Tem poder toda pessoa ou instituição capaz de decidir os rumos de nossas vidas. Isto é poder: é capaz de empregar-nos ou desempregar; aumentar ou reduzir o salário; oferecer ou não melhores sistemas de saúde e educação.
Não me interessa o poder dos marajás da Índia ou dos bilhardários árabes. Não influem em minha existência. Sou indiferente ao poder do presidente da França ou do primeiro-ministro da Itália. Porém, toca-me o poder do presidente dos EUA, tamanha a influência econômica, ideológica e militar deste país no planeta. Vale adicionar à lista seu peso no meio ambiente, no avanço da ciência e no aprimoramento da tecnologia.
Poderoso é aquele que me salva ou condena, insere ou exclui, gratifica ou pune.
Posso prescindir do poder do chefe de uma empresa, desde que não trabalhe nela. Mas não posso prescindir de quem detém o poder político. Ainda que ele não tenha sido eleito pelo meu voto. Toda decisão política influi no conjunto da sociedade. Para o bem ou para o mal, depende do ponto de vista de quem é beneficiado ou prejudicado.
Por isso convém estar atento: quem tem nojo de política é governado por quem não tem. E tudo que os maus políticos querem é a maioria da população indiferente ao fato de fazerem na vida pública o que fazem na privada...
Como me relaciono com a pessoa que, próxima a mim, detém poder sobre meu destino? Eis uma questão que, infelizmente, Freud e seus sucessores não aprofundaram tanto como o fizeram os dramaturgos gregos na Antiguidade, Shakespeare e nosso Machado de Assis.
A tendência é o subalterno, quando mais apegado à função que a seu espírito crítico, se infantilizar frente ao superior: ri do que não tem a menor graça, elogia o que não merece consideração, procura adivinhar-lhe gostos e preferências. Trata-se de um jogo típico de criança que se esforça por seduzir o adulto para, em troca, obter carinho e realização de suas aspirações.
Muitos que detêm o poder nutrem seus egos graças à corte de bajuladores. E tendem a não aceitar que o critiquem. Se alguém se atreve a fazer-lhes crítica, há que, primeiro, escolher cuidadosamente as palavras, de modo a não ferir-lhes a sensibilidade, assim como uma agulha é capaz de fazer estourar um balão.
A maioria se cala diante do poderoso, ainda que lhe conheça contradições e defeitos. Raras as pessoas que, em cargos de chefia, ousam repetir a iniciativa de um gerente de empresa que, uma vez ao mês, reservava uma hora para ouvir críticas de seus subordinados. E ainda mantinha uma caixa de correspondência para quem preferisse fazê-lo anonimamente.
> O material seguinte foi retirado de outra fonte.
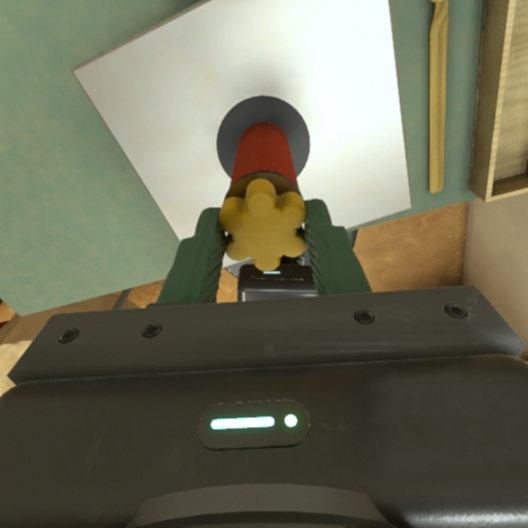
Segundo ele, a opinião que temos de nós mesmos e de nosso desempenho quase nunca confere com a de quem conosco convive. Saber ouvir críticas é um ato de humildade e tolerância. Humildade deriva de húmus, terra; humilde não é o bobo e sim quem mantém os pés no chão, sem voos egolátricos nem se deixar atolar na baixa autoestima.
Muitos defeitos poderiam ser corrigidos em instituições e empresas se os funcionários e subalternos tivessem canais para expressar críticas e sugestões. Em que hospital os pacientes avaliam os médicos? Em que escola os alunos dão notas aos professores? Em que igreja os fiéis questionam seus bispos e pastores?
Há pessoas, em especial na esfera da política, que só se sentem bem imantadas pela aura do poder. Quando estão próximas, demitem-se de qualquer consciência crítica e agem ridiculamente como papagaios de pirata, sempre se empenhando para se dependurarem no ombro do poderoso.
Porém, se as circunstâncias as distanciam do poder, sentem-se humilhadas, desprezadas, e deixam-se entupir de mágoas e iras. O poderoso ontem bajulado passa a ser objeto de críticas mordazes. É a síndrome da expulsão do Paraíso...
O melhor antídoto à sedução do poder é a espiritualidade. Não apenas no sentido religioso, mas, sobretudo, no que concerne ao aprofundamento subjetivo de valores éticos. Quem gosta de si mesmo não precisa mendigar o olhar alheio. Nem sempre prestamos atenção no preceito de Jesus: "Amar o próximo como a si mesmo." Se não tenho boa autoestima, dificilmente saberei encarar o próximo com benevolência e compaixão.
Muitos caminhos conduzem a essa conquista interior. Para mim, a mais pedagógica é a meditação, esse silencioso exercício de deixar que Deus me habite para que eu possa abrir portas do coração e janelas da mente aos semelhantes e à natureza.